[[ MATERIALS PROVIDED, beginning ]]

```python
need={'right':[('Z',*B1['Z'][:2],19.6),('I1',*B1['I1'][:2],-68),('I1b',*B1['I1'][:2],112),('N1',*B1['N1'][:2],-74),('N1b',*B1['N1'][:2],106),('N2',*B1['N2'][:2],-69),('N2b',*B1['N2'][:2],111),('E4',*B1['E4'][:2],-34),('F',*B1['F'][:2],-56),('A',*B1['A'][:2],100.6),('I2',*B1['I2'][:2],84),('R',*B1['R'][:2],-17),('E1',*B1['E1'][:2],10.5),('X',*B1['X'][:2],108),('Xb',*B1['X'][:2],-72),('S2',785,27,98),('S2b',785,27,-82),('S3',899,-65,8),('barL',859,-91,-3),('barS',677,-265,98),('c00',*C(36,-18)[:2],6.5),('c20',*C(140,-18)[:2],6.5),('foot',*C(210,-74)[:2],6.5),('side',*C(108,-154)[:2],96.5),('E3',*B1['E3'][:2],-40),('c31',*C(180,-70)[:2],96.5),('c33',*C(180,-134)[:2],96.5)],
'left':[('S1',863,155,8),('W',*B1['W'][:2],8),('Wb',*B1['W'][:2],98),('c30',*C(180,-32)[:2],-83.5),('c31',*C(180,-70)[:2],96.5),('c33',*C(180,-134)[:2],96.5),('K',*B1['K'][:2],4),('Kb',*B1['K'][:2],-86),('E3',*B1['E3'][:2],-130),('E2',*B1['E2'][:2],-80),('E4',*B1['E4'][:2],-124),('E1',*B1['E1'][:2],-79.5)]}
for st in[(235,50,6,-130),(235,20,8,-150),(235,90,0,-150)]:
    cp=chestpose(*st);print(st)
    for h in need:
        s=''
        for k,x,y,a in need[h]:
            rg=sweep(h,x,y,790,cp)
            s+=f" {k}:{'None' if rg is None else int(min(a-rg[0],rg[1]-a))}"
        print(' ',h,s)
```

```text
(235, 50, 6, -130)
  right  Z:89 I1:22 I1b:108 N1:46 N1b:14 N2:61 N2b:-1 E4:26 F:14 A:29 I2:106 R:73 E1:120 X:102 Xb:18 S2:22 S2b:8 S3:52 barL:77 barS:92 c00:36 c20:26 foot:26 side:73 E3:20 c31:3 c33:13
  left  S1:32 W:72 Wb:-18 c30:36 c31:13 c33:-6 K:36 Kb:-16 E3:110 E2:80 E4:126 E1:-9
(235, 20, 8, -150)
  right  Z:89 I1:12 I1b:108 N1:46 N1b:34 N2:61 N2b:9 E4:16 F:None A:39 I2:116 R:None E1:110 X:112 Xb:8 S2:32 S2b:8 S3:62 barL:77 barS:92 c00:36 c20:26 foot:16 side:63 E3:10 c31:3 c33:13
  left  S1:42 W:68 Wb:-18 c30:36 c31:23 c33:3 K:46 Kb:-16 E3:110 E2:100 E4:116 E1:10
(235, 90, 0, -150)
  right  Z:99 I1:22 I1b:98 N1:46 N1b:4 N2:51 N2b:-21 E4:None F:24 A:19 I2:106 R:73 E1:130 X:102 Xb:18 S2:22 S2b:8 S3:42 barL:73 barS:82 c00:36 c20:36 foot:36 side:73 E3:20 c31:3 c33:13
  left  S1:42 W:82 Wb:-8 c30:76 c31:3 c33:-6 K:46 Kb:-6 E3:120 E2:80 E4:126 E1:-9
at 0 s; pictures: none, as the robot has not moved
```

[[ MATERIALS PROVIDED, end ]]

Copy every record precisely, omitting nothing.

```python
need={'right':[('Z',*B1['Z'][:2],19.6),('I1',*B1['I1'][:2],-68),('I1b',*B1['I1'][:2],112),('N1',*B1['N1'][:2],-74),('N1b',*B1['N1'][:2],106),('N2',*B1['N2'][:2],-69),('N2b',*B1['N2'][:2],111),('E4',*B1['E4'][:2],-34),('F',*B1['F'][:2],-56),('A',*B1['A'][:2],100.6),('I2',*B1['I2'][:2],84),('R',*B1['R'][:2],-17),('E1',*B1['E1'][:2],10.5),('X',*B1['X'][:2],108),('Xb',*B1['X'][:2],-72),('S2',785,27,98),('S2b',785,27,-82),('S3',899,-65,8),('barL',859,-91,-3),('barS',677,-265,98),('c00',*C(36,-18)[:2],6.5),('c20',*C(140,-18)[:2],6.5),('foot',*C(210,-74)[:2],6.5),('side',*C(108,-154)[:2],96.5),('E3',*B1['E3'][:2],-40),('c31',*C(180,-70)[:2],96.5),('c33',*C(180,-134)[:2],96.5)],
'left':[('S1',863,155,8),('W',*B1['W'][:2],8),('Wb',*B1['W'][:2],98),('c30',*C(180,-32)[:2],-83.5),('c31',*C(180,-70)[:2],96.5),('c33',*C(180,-134)[:2],96.5),('K',*B1['K'][:2],4),('Kb',*B1['K'][:2],-86),('E3',*B1['E3'][:2],-130),('E2',*B1['E2'][:2],-80),('E4',*B1['E4'][:2],-124),('E1',*B1['E1'][:2],-79.5)]}
for st in[(235,50,6,-130),(235,20,8,-150),(235,90,0,-150)]:
    cp=chestpose(*st);print(st)
    for h in need:
        s=''
        for k,x,y,a in need[h]:
            rg=sweep(h,x,y,790,cp)
            s+=f" {k}:{'None' if rg is None else int(min(a-rg[0],rg[1]-a))}"
        print(' ',h,s)
```

```text
(235, 50, 6, -130)
  right  Z:89 I1:22 I1b:108 N1:46 N1b:14 N2:61 N2b:-1 E4:26 F:14 A:29 I2:106 R:73 E1:120 X:102 Xb:18 S2:22 S2b:8 S3:52 barL:77 barS:92 c00:36 c20:26 foot:26 side:73 E3:20 c31:3 c33:13
  left  S1:32 W:72 Wb:-18 c30:36 c31:13 c33:-6 K:36 Kb:-16 E3:110 E2:80 E4:126 E1:-9
(235, 20, 8, -150)
  right  Z:89 I1:12 I1b:108 N1:46 N1b:34 N2:61 N2b:9 E4:16 F:None A:39 I2:116 R:None E1:110 X:112 Xb:8 S2:32 S2b:8 S3:62 barL:77 barS:92 c00:36 c20:26 foot:16 side:63 E3:10 c31:3 c33:13
  left  S1:42 W:68 Wb:-18 c30:36 c31:23 c33:3 K:46 Kb:-16 E3:110 E2:100 E4:116 E1:10
(235, 90, 0, -150)
  right  Z:99 I1:22 I1b:98 N1:46 N1b:4 N2:51 N2b:-21 E4:None F:24 A:19 I2:106 R:73 E1:130 X:102 Xb:18 S2:22 S2b:8 S3:42 barL:73 barS:82 c00:36 c20:36 foot:36 side:73 E3:20 c31:3 c33:13
  left  S1:42 W:82 Wb:-8 c30:76 c31:3 c33:-6 K:46 Kb:-6 E3:120 E2:80 E4:126 E1:-9
at 0 s; pictures: none, as the robot has not moved
```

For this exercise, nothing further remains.